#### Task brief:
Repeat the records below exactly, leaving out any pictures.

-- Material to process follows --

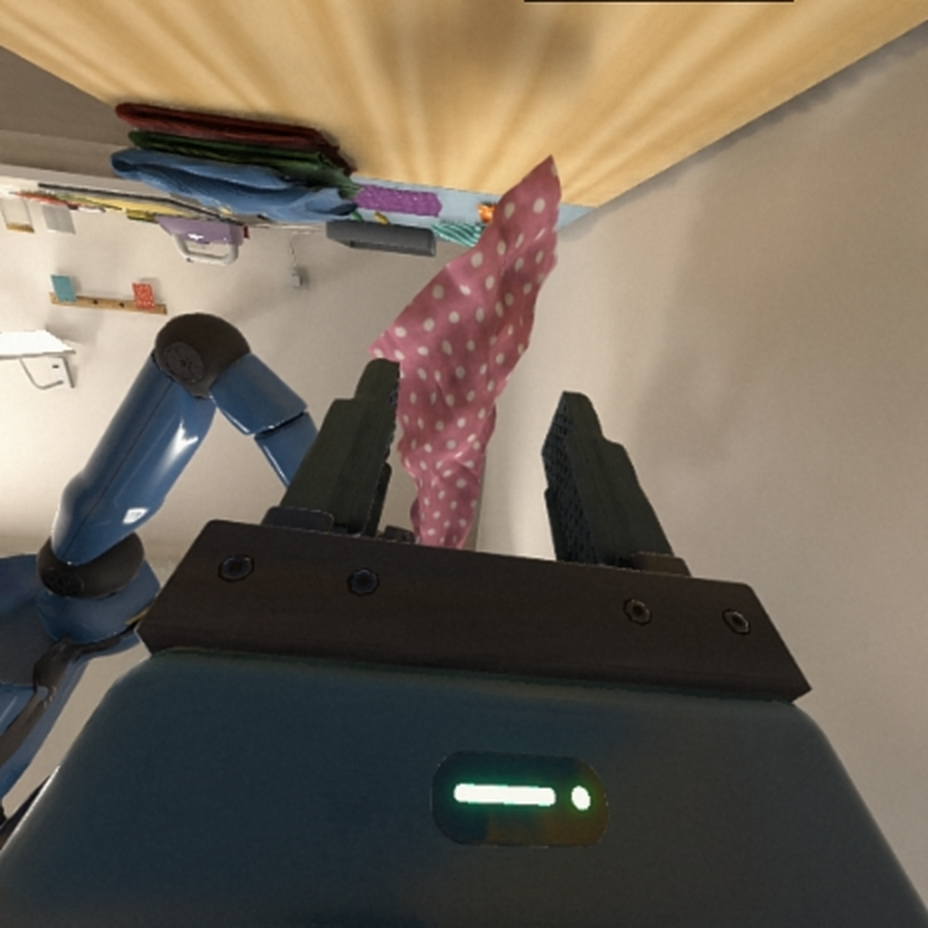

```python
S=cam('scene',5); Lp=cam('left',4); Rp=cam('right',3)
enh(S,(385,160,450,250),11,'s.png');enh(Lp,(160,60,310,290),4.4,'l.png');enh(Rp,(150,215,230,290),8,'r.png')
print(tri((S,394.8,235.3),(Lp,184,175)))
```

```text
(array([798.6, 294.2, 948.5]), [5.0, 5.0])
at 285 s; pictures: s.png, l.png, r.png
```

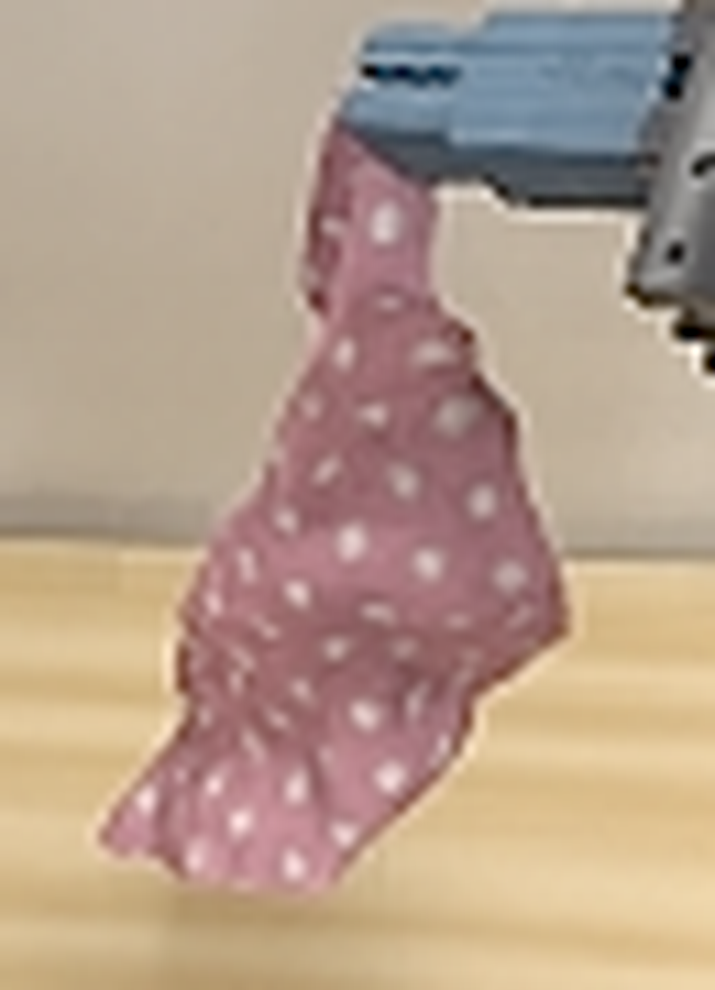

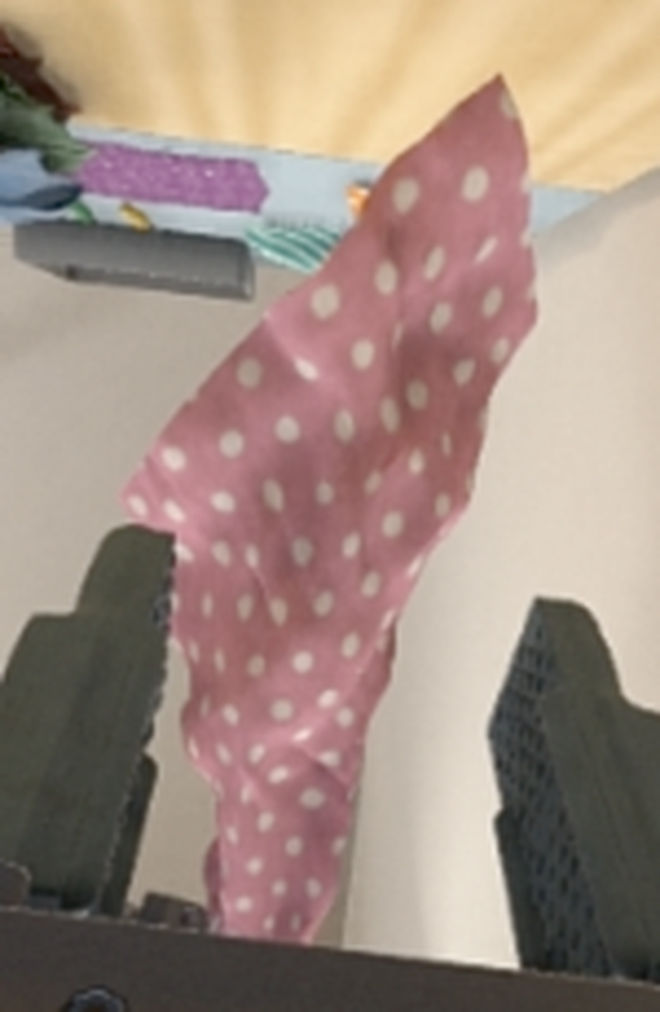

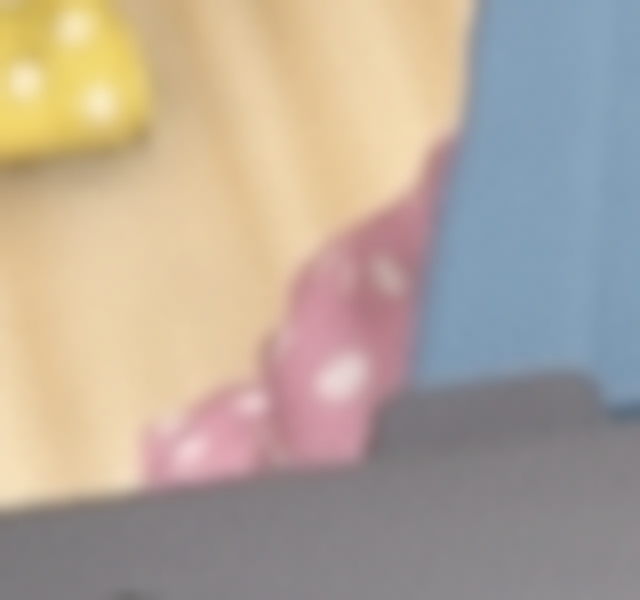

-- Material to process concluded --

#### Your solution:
```python
S=cam('scene',5); Lp=cam('left',4); Rp=cam('right',3)
enh(S,(385,160,450,250),11,'s.png');enh(Lp,(160,60,310,290),4.4,'l.png');enh(Rp,(150,215,230,290),8,'r.png')
print(tri((S,394.8,235.3),(Lp,184,175)))
```

```text
(array([798.6, 294.2, 948.5]), [5.0, 5.0])
at 285 s; pictures: s.png, l.png, r.png
```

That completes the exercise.